Renée contuvo el aliento mientras Charles se quedaba boquiabierto.
–¡Dios santo! –exclamó–. Una escalera real. Nunca había visto una.
–Yo sí –dijo Alí–. Que perverso por tu parte hacer apostar a Renée teniendo esas cartas, Enrico.
–Nadie la ha obligado a aceptarla –replicó Rico, que se negaba a sentir culpabilidad en lugar de júbilo–. Debería haber calculado mejor la mano que podía tener. Debería haber adivinado que no era un farol.
–Lo he adivinado –dijo Renée, que había recuperado por completo la compostura–. Simplemente no he calculado que tu mano fuera invencible. Yo también tenía buenas cartas.
Rico frunció el ceño. Debería estar más decepcionada, más enfadada con él.

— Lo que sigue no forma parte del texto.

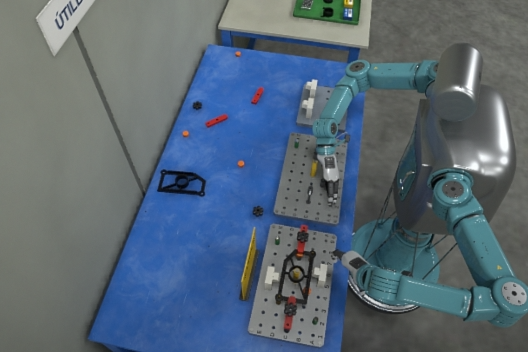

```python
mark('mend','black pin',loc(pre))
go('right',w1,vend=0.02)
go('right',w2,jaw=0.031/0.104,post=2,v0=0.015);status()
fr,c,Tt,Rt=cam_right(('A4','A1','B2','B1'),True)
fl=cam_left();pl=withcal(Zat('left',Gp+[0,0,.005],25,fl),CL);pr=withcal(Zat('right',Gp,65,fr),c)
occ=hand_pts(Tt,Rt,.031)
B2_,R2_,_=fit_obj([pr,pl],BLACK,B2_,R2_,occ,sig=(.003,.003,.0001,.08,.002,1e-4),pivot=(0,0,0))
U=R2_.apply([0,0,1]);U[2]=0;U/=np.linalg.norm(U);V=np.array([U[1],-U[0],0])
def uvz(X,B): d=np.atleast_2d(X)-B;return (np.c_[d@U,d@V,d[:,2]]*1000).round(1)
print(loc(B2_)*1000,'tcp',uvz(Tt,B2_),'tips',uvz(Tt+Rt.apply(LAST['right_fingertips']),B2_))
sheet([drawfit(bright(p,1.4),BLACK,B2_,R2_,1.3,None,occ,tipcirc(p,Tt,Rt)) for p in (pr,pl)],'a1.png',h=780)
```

Pero Renée aún no había leído lo que quería de ella. ¿Qué sucedería cuando lo hiciera? Seguro que no montaba una escena. Se mostraría tranquila y controlada hasta que se quedaran a solas. Entonces le diría lo que de verdad pensaba.

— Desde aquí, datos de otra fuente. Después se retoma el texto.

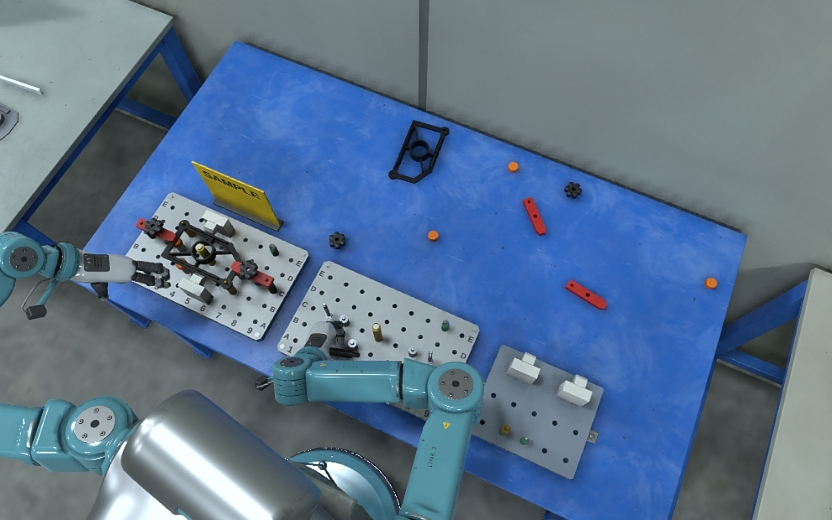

En cierto modo perverso, estaba deseando que llegara aquel momento. Lo único que le había gustado del domingo anterior había sido verla enfadada con él.
La aversión acalorada era preferible al frío desinterés. Y no había olvidado su admisión de que lo encontraba atractivo.
Cuando Renée alargó la mano hacia los sobres el estómago de Rico se contrajo dolorosamente. Pero ella tomó primero el que llevaba su nombre.
–Puedo recuperarlo ahora, ¿no? –dijo, con una sonrisa insolente–. Ese era el trato. El perdedor puede mantener sus deseos en secreto.
–Para mí no son ningún secreto –espetó Rico, irritado por el retraso–. Sé exactamente lo que has pedido.
–Sólo crees saberlo.
Rico no podía creerlo. Incluso en su momento de triunfo Renée tenía que hacer algún comentario para distraerlo y hacerle cavilar. Lamentó haber puesto aquella condición. Habría preferido ver lo que había escrito Renée. Aunque estaba seguro de que lo único que le interesaba era llegar a ser dueña en exclusiva de los caballos, ya nunca lo sabría con certeza.
Y ella nunca se lo diría. De eso estaba seguro.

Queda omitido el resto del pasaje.